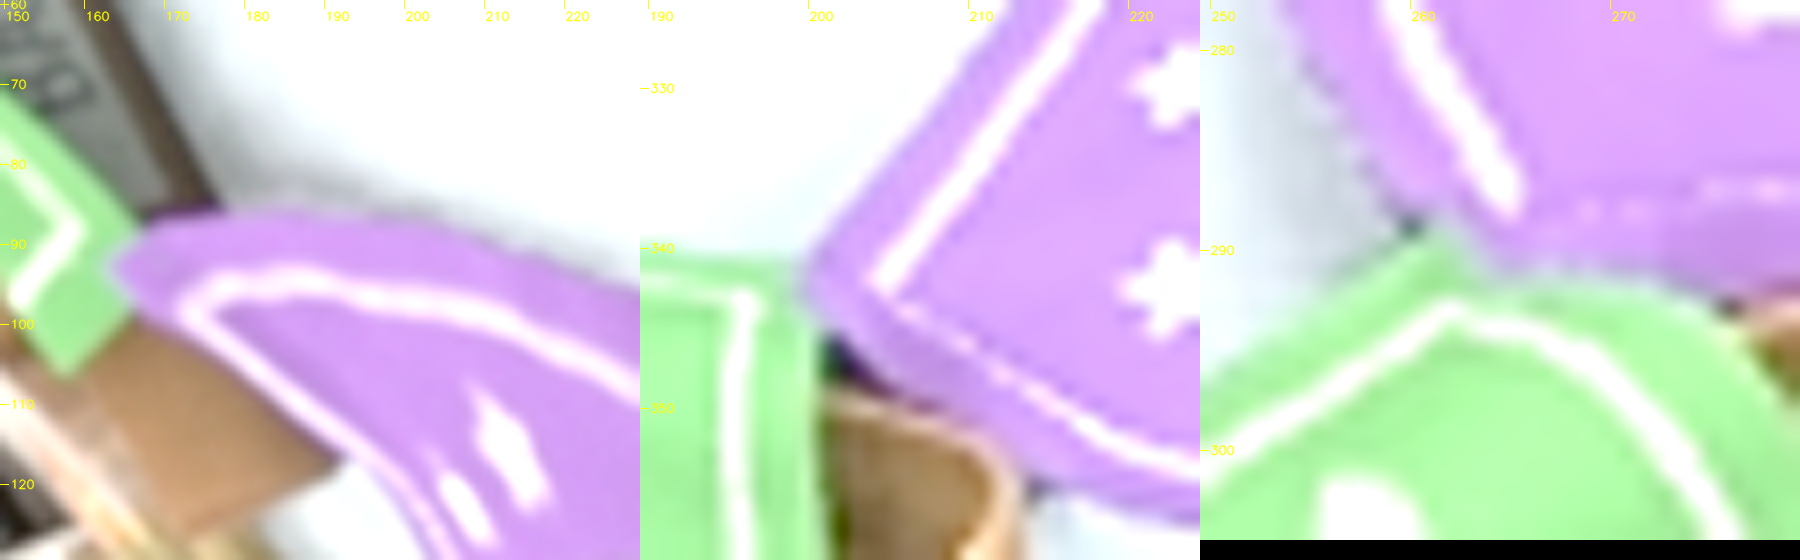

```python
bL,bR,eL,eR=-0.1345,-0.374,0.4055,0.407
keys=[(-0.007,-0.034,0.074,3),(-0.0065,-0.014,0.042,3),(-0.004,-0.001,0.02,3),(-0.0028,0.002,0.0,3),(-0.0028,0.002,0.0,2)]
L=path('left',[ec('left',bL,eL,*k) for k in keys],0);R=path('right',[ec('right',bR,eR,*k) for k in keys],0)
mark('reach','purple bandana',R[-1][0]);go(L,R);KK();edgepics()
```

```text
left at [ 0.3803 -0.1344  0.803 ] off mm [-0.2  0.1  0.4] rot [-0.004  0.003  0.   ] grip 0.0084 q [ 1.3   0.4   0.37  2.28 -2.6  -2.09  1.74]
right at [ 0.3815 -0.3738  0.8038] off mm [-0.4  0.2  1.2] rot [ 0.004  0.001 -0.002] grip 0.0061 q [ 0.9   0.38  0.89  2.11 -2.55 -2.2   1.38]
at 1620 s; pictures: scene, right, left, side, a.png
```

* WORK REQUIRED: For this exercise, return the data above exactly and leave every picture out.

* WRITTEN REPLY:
```python
bL,bR,eL,eR=-0.1345,-0.374,0.4055,0.407
keys=[(-0.007,-0.034,0.074,3),(-0.0065,-0.014,0.042,3),(-0.004,-0.001,0.02,3),(-0.0028,0.002,0.0,3),(-0.0028,0.002,0.0,2)]
L=path('left',[ec('left',bL,eL,*k) for k in keys],0);R=path('right',[ec('right',bR,eR,*k) for k in keys],0)
mark('reach','purple bandana',R[-1][0]);go(L,R);KK();edgepics()
```

```text
left at [ 0.3803 -0.1344  0.803 ] off mm [-0.2  0.1  0.4] rot [-0.004  0.003  0.   ] grip 0.0084 q [ 1.3   0.4   0.37  2.28 -2.6  -2.09  1.74]
right at [ 0.3815 -0.3738  0.8038] off mm [-0.4  0.2  1.2] rot [ 0.004  0.001 -0.002] grip 0.0061 q [ 0.9   0.38  0.89  2.11 -2.55 -2.2   1.38]
at 1620 s; pictures: scene, right, left, side, a.png
```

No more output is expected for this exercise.